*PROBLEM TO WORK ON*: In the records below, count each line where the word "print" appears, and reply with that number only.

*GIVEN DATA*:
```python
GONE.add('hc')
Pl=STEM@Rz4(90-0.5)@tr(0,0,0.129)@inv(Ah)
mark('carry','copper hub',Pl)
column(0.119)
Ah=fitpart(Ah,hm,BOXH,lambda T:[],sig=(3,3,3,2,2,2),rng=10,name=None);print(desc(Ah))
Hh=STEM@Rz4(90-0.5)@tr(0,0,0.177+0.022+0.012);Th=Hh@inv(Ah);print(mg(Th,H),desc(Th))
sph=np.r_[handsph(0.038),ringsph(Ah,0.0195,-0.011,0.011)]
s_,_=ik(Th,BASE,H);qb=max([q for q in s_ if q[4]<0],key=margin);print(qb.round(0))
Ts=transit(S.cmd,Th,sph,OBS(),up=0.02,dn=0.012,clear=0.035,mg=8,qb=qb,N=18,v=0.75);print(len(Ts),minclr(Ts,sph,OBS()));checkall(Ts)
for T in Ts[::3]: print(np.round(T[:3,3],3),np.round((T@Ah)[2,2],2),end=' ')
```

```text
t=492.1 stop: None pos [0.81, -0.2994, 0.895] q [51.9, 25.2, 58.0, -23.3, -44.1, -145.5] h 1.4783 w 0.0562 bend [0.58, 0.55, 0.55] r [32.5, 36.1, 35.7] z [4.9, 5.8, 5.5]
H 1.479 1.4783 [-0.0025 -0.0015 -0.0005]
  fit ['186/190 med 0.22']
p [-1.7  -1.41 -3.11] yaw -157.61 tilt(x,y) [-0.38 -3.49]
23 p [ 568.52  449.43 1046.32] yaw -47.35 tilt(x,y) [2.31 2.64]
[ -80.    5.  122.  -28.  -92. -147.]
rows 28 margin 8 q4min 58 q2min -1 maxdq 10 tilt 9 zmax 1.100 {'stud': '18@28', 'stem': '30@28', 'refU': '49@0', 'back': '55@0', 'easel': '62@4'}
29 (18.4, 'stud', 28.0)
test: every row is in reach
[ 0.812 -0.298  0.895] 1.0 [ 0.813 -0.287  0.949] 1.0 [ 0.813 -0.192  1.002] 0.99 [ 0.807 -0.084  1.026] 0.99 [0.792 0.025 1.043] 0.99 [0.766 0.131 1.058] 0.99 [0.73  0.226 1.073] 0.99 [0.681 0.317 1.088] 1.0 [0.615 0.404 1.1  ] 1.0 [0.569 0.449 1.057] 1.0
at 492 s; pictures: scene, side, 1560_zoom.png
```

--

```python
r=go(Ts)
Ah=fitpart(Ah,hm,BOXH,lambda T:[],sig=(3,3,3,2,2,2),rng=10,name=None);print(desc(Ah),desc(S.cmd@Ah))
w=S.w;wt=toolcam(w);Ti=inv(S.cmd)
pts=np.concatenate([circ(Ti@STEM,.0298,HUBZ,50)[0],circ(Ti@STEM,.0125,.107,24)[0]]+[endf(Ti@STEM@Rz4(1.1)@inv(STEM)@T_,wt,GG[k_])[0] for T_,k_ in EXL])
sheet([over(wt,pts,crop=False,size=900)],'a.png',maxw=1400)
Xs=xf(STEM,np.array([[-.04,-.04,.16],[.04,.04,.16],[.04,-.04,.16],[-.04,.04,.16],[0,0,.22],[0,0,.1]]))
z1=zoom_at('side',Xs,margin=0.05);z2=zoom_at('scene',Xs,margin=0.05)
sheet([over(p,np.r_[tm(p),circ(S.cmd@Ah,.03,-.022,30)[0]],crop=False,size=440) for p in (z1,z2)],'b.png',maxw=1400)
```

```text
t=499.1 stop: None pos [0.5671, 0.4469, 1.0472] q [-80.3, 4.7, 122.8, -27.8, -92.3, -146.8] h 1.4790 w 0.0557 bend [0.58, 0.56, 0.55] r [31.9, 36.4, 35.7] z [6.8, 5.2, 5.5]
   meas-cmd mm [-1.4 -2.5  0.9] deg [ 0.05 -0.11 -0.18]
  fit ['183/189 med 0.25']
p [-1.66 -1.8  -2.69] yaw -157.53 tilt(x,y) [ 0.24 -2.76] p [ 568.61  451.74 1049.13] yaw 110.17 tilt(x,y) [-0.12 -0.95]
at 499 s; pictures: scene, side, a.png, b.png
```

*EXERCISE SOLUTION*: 6